Хотя в действительности профессор и был по-настоящему строг и требователен к собственному предмету, но он никогда бы не посмел выставлять прогуливающих студентов вон из училищных стен, считая это в высшей степени самым последним наказанием, которое можно применить к ученикам, совершим ту или иную оплошность. И эти оплошности были вовсе не прогулы или внезапная дремота, настигающая порой некоторых из молодых активистов, а явные недопустимые ошибки в научной деятельности, которые требовали непременного своего внимания и исправления. Как правило, Борис Борисович всегда хмурил густые брови, нависающие прямо над круглыми его глазками, словно древний сушёный мох, и их взгляда в такие моменты было уже вполне достаточно, чтобы студенты принимались за исправление любого из своих провалов. Но Сапожковский же тогда применял собственную разработанную методу по устранению недочётов, которая обязательно подкреплялась дополнительной лекцией для прослушивания абсолютно всех, и даже тех, кто и не совершил бы подобных промахов – так Борис Борисович прививал скорее не любовь к науке, а уважение к пониманию трудовой деятельности, её действительной весомой цене и коллективный дух.

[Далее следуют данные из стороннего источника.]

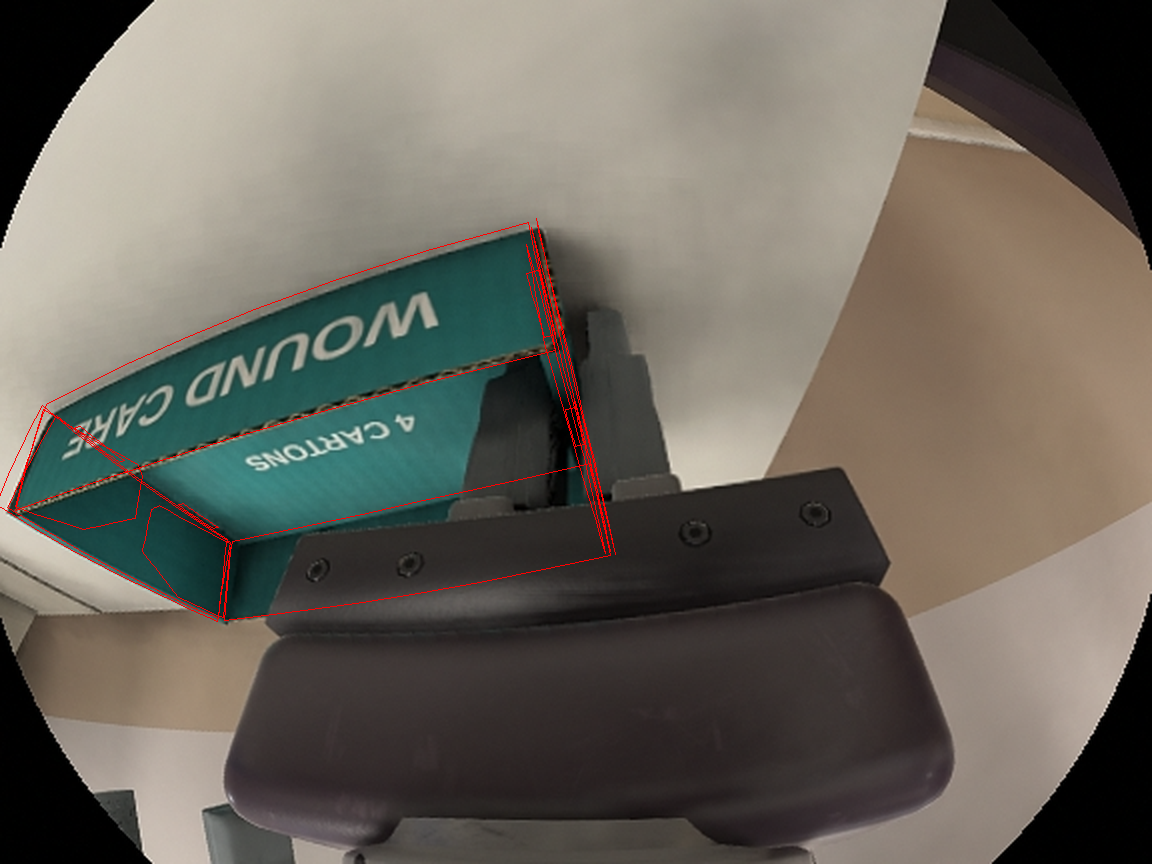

Когда же достигали до профессорского разума новые волны его же предприятия, которые могли бы вполне потопить скромную лодочку Сапожковского в бурном потоке океана мыслей, то он просто отбрасывал любые свои дела и выбирал в зависимости от места пребывания такой укромный уголок, где чувствовал себя уютно и безопасно, чтобы затеять очередную внутреннюю борьбу, которая возможно не закончится никогда вовсе. В той борьбе участвовали всё те же лица, что и тогда, в тот самый памятный вечер, в харчевне всеми забытого трактира: он – профессор и старый прагматик; захмелевший мужичок со своим невообразимым грузом поистине необычайных историй; и трактирщик, выступающий скорее в роли того самого пресловутого судьи ареопага на прениях и спорах двух греческих учёных, потерявших смысловую нить между теориями.